As with any rulemaking, different agencies may have their own perspectives on various provisions. While we are cautiously pleased to see reports that a consensus is emerging, we are concerned that some ongoing staff-level differences may be obstructing progress. The time for resolving those differences is long overdue. We urge you to move quickly, make the final adjustments needed to simplify and strengthen the October 2011 proposal, and bring the process to a conclusion. The final regulations needed to implement the ban on high-risk trading and conflicts of interest should be issued without delay and no later than the end of the year, so that our financial institutions can speed the process of eliminating the risks and conflicts of interest that continue to endanger the U.S. financial system.

Merkley and Levin note that the delay threatens more situations of high-profile trading losses at depository institutions, a clear reference to the Fail Whale trades at JPMorgan Chase.

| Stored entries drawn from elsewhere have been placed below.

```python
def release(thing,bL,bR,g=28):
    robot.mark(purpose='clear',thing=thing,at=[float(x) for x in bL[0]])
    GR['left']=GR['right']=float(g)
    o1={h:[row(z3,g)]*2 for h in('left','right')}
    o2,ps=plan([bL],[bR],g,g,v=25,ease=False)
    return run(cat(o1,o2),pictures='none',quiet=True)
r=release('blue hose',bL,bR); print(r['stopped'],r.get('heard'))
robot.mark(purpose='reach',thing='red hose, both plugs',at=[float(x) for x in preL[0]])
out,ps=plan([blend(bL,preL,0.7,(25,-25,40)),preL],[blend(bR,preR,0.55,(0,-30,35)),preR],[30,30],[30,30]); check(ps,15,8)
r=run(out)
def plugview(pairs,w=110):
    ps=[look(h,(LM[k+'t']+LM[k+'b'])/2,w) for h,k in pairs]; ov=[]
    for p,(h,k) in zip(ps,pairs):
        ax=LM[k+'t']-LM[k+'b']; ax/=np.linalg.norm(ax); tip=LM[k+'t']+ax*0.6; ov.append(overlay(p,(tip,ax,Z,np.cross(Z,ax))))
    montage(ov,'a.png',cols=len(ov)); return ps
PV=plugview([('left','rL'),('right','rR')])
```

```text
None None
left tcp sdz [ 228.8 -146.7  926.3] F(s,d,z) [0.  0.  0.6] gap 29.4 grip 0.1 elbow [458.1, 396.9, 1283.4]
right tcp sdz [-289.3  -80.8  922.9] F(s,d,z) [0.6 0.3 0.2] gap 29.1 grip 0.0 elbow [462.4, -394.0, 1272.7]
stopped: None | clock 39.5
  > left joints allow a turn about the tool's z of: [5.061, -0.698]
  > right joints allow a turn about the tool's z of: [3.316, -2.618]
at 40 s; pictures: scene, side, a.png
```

The duo even point out that one agency could take the lead on implementing the rule without the others. I’d argue this is a clear reference to the FDIC, which supports a stronger rule relative to the OCC, the bank-friendly regulator. Individual regulators could implement the rules in a parallel process, Merkley and Levin write, saying that “the statute was constructed with that possibility in mind.” They add that a majority of regulators acting would put pressure on the other agencies to follow suit. So they’re effectively endorsing a squeeze on the holdout regulators who are making waves at the staff level.

Sometimes this Kremlinology gets a bit wearying, but I’m fairly confident that this is a barely concealed warning alarm against those seeking to torpedo the Volcker rule, probably inhabitants of the OCC.

UPDATE: Apparently at least one of the staff-level rifts concerns the SEC:

The SEC and a trio of banking regulators are butting heads over how to define the buying and selling of securities on behalf of clients, known as market-making, as well as over banks’ ability to invest in outside investment vehicles such as hedge funds, according to officials close to the discussions. Since brokers, which are overseen by the SEC, conduct market-making activities, the SEC is pushing for more influence over the issue, these people said [...]

The SEC faces an uphill battle in getting its way since the three banking agencies are already on the same page. Federal Reserve Governor Daniel Tarullo, acting Federal Deposit Insurance Corp. Chairman Martin Gruenberg and Comptroller of the Currency Thomas Curry broadly agree on the contours of a final version of the Volcker rule, according to officials, including on how to differentiate between permitted market-making activities and banned proprietary trading.

Interesting that the SEC is the odd man out here, though it appears to be more of a turf war than anything else.